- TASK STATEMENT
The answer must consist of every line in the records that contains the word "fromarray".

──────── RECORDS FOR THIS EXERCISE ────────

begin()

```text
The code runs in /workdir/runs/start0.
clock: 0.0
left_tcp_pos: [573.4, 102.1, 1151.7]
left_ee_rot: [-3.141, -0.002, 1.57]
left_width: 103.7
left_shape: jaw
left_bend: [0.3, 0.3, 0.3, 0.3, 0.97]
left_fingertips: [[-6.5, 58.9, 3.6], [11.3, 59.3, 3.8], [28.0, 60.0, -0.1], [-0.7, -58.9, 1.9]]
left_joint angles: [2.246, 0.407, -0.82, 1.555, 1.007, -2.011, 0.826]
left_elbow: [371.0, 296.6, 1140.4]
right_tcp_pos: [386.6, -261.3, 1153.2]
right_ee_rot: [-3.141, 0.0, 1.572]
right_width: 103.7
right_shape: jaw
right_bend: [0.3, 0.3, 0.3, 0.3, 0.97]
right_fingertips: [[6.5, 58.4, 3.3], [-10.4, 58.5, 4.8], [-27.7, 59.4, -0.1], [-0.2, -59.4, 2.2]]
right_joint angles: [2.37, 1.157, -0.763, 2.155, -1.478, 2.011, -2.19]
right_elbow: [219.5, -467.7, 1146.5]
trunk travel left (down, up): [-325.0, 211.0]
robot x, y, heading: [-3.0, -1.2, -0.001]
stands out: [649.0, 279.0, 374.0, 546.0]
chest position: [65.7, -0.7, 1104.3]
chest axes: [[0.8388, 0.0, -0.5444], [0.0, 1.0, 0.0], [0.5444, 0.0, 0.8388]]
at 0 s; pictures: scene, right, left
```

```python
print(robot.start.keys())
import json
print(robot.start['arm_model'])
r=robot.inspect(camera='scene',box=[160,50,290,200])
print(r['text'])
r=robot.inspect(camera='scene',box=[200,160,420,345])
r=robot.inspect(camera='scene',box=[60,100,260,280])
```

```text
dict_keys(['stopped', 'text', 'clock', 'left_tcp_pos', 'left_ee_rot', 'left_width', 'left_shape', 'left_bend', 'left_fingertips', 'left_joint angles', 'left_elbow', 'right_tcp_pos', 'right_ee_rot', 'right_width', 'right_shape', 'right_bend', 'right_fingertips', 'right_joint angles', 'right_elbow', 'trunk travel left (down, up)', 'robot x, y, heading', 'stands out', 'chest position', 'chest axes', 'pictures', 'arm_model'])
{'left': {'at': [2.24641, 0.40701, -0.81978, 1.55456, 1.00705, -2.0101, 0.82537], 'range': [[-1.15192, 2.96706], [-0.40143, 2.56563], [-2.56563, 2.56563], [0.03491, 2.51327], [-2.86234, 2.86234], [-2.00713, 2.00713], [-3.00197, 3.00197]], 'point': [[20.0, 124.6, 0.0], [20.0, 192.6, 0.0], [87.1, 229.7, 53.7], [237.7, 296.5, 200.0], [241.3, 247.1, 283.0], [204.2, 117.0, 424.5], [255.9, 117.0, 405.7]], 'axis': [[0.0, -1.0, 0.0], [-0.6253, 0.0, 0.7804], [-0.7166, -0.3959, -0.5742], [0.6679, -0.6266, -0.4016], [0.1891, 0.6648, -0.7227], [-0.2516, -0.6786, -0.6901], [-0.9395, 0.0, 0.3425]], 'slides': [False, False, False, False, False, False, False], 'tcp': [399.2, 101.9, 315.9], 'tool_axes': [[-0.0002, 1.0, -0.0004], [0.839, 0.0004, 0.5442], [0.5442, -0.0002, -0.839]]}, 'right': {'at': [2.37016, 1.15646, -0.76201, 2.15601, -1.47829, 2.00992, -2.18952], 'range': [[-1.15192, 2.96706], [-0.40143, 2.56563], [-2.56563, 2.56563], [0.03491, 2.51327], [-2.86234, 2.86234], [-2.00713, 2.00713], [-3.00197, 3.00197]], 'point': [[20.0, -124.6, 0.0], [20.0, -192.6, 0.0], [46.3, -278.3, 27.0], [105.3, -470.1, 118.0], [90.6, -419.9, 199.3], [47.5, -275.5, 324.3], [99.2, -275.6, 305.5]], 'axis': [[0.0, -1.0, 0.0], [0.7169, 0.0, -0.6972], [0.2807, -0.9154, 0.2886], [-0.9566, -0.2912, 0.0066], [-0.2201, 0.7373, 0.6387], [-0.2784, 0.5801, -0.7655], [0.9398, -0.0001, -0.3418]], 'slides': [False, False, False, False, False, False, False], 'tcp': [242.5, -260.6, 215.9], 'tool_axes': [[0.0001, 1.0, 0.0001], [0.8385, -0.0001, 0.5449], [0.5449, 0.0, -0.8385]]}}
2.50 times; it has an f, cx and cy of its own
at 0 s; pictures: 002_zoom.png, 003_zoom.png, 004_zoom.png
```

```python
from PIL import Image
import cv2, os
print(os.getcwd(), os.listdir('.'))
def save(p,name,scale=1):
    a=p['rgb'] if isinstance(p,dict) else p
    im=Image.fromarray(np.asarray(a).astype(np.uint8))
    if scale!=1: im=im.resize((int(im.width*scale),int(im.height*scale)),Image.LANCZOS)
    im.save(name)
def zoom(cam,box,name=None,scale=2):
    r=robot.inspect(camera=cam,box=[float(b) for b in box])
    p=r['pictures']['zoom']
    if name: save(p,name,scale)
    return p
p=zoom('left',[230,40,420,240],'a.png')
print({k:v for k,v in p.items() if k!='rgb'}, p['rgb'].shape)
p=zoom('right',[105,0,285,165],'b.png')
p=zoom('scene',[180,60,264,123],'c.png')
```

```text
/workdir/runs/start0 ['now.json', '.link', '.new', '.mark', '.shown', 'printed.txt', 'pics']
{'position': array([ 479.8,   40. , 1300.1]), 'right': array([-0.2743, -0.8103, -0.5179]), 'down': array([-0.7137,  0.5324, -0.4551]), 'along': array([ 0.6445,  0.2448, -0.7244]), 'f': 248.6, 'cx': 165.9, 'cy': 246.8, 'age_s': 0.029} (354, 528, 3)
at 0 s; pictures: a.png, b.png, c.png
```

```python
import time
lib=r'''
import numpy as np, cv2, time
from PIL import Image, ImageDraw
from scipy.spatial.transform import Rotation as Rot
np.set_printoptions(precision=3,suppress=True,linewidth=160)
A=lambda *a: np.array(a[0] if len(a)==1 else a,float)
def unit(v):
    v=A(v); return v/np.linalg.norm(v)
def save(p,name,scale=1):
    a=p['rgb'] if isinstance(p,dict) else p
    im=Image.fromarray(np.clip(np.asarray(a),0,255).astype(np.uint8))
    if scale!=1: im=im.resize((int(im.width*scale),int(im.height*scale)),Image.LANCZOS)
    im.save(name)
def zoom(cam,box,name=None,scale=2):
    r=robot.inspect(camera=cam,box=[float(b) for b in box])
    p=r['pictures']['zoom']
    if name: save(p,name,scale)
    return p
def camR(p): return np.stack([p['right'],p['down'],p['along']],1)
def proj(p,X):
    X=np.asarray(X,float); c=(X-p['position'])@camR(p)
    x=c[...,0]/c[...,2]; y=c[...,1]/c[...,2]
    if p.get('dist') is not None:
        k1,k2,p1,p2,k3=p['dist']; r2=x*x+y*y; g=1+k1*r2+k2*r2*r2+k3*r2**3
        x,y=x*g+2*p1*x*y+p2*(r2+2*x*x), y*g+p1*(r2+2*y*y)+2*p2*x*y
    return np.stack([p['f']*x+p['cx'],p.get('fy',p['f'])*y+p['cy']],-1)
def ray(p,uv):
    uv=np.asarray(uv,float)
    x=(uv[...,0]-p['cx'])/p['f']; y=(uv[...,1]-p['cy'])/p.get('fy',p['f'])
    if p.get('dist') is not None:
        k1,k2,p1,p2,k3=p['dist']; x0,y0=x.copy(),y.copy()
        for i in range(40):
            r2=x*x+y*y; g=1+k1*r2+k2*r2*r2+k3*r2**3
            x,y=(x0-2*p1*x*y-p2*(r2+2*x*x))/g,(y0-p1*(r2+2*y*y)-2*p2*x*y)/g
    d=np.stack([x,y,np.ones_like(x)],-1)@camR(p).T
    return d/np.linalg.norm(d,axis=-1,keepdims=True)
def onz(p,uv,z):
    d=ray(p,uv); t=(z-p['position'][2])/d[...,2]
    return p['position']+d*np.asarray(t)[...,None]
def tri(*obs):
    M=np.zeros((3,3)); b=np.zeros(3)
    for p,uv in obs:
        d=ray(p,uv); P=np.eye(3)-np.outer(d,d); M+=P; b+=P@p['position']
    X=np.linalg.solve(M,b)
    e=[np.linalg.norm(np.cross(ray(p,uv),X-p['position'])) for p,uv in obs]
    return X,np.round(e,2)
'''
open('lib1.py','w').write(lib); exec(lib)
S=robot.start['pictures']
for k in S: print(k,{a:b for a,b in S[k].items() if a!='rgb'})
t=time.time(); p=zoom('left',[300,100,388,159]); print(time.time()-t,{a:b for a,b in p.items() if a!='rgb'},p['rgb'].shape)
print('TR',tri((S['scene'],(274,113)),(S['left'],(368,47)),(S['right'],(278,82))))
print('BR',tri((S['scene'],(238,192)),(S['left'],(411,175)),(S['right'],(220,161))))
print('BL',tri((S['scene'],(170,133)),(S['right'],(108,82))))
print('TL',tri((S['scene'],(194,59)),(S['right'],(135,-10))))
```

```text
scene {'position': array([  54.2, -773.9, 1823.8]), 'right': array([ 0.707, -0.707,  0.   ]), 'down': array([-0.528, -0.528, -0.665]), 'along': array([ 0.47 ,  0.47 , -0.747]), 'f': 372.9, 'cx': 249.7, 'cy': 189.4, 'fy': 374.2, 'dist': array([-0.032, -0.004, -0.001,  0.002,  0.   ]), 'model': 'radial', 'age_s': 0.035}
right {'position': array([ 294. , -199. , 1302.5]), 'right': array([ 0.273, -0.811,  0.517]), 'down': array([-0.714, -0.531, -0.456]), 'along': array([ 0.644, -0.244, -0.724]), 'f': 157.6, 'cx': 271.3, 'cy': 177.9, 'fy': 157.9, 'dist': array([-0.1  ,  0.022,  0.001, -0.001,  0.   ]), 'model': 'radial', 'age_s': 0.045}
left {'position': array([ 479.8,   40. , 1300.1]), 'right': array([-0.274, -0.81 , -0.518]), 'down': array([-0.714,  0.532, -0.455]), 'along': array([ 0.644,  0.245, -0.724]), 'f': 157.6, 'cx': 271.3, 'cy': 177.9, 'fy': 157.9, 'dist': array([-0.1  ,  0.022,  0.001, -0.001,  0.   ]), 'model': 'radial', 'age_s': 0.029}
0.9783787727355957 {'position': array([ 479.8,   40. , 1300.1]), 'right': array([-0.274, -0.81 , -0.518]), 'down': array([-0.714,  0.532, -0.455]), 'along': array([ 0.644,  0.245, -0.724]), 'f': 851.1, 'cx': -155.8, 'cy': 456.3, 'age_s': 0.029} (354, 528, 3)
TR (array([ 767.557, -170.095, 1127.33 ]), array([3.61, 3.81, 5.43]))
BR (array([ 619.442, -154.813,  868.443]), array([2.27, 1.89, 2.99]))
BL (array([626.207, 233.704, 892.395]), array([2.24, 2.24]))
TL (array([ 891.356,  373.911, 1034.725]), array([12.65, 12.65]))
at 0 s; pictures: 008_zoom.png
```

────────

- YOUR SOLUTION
    im=Image.fromarray(np.asarray(a).astype(np.uint8))
    im=Image.fromarray(np.clip(np.asarray(a),0,255).astype(np.uint8))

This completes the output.